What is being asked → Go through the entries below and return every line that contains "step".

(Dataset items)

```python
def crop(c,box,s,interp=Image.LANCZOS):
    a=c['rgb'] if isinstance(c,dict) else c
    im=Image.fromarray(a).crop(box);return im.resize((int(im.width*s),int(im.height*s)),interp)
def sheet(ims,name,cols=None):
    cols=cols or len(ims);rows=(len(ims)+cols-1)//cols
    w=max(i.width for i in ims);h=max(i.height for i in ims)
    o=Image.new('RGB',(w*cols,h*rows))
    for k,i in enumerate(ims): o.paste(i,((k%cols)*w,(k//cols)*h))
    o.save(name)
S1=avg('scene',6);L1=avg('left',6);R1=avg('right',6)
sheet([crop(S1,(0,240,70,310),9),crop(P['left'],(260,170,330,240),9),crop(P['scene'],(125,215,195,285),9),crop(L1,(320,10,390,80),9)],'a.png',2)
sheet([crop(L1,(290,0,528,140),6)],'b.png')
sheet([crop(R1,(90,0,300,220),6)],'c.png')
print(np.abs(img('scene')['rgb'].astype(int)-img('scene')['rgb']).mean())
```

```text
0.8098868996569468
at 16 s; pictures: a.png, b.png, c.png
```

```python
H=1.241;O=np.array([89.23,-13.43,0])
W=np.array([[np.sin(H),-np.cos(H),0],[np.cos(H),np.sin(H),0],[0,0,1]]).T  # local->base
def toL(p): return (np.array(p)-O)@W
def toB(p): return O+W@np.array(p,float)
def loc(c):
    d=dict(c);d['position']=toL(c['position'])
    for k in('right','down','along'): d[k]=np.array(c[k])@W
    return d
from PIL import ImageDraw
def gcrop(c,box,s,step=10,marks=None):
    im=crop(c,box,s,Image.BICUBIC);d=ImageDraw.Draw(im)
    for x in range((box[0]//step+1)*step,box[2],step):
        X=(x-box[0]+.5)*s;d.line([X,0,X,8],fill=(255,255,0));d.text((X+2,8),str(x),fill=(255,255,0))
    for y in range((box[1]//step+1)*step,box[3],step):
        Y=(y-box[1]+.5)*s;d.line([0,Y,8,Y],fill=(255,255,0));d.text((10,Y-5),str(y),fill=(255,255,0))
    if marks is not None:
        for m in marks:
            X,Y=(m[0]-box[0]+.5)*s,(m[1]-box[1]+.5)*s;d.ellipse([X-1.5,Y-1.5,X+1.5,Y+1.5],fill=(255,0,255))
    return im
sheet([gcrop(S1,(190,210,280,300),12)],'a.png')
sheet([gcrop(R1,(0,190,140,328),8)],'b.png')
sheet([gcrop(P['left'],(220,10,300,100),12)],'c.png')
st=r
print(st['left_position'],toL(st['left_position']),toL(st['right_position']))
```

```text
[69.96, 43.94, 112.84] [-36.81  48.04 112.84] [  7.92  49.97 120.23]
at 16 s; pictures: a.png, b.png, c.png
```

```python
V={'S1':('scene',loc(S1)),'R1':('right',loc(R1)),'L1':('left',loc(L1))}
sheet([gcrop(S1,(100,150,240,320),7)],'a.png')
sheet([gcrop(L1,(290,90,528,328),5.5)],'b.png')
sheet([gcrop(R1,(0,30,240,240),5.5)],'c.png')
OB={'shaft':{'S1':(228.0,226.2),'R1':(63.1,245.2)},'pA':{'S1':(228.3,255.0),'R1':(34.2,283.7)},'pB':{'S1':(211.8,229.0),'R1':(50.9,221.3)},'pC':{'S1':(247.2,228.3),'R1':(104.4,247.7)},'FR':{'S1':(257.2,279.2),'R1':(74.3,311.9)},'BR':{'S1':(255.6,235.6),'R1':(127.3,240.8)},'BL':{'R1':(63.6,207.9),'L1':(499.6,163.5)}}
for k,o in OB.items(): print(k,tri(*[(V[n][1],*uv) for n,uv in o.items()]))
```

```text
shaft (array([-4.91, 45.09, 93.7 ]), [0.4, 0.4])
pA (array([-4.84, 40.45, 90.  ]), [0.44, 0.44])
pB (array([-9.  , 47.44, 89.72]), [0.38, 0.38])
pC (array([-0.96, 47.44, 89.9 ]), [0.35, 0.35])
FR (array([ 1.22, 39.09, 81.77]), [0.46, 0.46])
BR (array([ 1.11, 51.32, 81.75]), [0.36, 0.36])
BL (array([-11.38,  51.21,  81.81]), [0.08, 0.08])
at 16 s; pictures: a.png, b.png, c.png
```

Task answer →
def gcrop(c,box,s,step=10,marks=None):
    for x in range((box[0]//step+1)*step,box[2],step):
    for y in range((box[1]//step+1)*step,box[3],step):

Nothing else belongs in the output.